Is there a time gap between Challenge and Verification?
No. The account transitions from Phase 1 to Phase 2 immediately upon passing the Challenge. There is no mandatory waiting period and no additional fee to enter Verification. Evaluation continues on the same account under the same rules.
Why is the Verification target halved to 5%?
The halved target tests consistency rather than raw performance. A trader who built to 10% steadily should have no trouble hitting 5% with the same approach. A trader who got lucky with a single outsized day will struggle to replicate that as a controlled 5% gain. FTMO uses this structure to fund traders who are repeatable, not just traders who got fortunate once.
Does the 2-Step Challenge have a time limit?
FTMO's published trading objectives do not state a hard deadline for the 2-Step path as of May 2026. Community references often cite 30 days for Phase 1 and 60 days for Phase 2 as typical windows. The evaluation does not fail by time; it fails only by breaching a loss rule.
How does the 1-Step compare to the 2-Step?
The 1-Step has one phase (10% target, no Verification) but uses a stricter 3% daily loss limit, a trailing max loss, and the Best Day Rule. It starts at 90% profit split from day one. The 2-Step has two phases, more daily risk headroom (5% DLL), a static max loss, no Best Day Rule, and an 80% base profit split scaling to 90%. A Swing variant is only available on the 2-Step.
What profit split do you get after passing the 2-Step?
80% base profit split from your first payout. This upgrades to 90% after meeting the FTMO Scaling Plan criteria: achieving 10% net profit over a 4-month period with at least 2 completed payouts. The account size also increases by 25% at each scaling milestone.

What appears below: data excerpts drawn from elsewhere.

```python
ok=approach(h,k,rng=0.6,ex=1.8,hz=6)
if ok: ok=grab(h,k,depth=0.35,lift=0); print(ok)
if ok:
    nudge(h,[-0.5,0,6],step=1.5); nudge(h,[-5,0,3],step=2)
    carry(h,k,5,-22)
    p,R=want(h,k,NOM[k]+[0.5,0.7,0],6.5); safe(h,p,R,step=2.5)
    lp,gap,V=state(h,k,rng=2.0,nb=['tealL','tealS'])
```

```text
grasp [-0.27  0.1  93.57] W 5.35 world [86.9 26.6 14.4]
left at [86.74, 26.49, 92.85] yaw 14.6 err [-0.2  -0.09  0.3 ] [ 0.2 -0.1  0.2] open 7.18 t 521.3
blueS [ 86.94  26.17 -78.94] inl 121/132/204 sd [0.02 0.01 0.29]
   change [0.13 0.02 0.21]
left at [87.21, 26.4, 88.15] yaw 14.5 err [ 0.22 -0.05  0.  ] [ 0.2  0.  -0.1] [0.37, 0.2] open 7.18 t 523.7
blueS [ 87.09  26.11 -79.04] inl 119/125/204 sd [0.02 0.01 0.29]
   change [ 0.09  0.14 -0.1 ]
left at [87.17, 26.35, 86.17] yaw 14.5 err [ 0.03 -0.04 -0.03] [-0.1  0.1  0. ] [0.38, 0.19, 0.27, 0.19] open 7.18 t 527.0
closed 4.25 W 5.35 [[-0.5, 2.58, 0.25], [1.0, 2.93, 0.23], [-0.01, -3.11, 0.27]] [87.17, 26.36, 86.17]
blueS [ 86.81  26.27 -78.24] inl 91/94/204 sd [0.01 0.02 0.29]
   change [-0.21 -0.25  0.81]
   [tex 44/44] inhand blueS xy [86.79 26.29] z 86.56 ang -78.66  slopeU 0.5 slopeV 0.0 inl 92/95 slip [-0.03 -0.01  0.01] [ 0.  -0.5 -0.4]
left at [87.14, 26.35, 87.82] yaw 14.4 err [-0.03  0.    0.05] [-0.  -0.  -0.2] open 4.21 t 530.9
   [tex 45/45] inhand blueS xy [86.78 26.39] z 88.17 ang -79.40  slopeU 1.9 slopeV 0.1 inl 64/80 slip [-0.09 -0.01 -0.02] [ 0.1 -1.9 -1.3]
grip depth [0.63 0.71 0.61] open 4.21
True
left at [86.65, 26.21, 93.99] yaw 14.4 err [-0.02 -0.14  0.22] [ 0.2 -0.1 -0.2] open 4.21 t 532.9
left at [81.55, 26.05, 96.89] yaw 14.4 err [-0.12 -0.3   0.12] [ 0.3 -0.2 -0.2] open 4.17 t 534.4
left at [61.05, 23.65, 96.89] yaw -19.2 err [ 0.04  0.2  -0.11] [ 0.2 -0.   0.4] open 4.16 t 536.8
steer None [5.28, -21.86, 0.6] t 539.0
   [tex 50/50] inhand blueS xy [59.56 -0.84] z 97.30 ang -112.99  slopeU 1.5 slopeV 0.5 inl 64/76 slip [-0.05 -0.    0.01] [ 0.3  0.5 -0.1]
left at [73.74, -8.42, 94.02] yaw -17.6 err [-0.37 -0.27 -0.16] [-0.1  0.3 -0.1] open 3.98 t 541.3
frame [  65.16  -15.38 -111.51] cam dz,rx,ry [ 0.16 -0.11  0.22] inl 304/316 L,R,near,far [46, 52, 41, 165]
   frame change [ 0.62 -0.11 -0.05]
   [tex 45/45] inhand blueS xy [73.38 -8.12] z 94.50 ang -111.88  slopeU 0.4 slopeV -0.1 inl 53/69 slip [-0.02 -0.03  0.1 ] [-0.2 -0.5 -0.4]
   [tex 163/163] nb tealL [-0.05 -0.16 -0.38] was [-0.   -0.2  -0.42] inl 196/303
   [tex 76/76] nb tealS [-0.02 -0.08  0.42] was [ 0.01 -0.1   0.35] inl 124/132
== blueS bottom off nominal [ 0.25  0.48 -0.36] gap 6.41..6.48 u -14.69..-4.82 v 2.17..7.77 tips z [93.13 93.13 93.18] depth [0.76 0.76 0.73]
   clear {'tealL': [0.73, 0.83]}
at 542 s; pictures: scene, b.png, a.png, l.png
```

What happens after passing both phases?
You receive an FTMO Account (the funded stage). There is no profit target on the funded account. You trade under the same loss rules as your challenge type, payouts are available bi-weekly (average 8-hour processing), and 100% of your original challenge fee is refunded with your first reward withdrawal.
Does the Swing variant use the same Phase 1 and Phase 2 targets?
Yes. The Swing variant of the 2-Step Challenge uses identical 10%/5% profit targets and the same 5% DLL and 10% static max loss. The difference is trading flexibility: Swing allows overnight and weekend positions and removes news trading restrictions during the evaluation and on the funded account.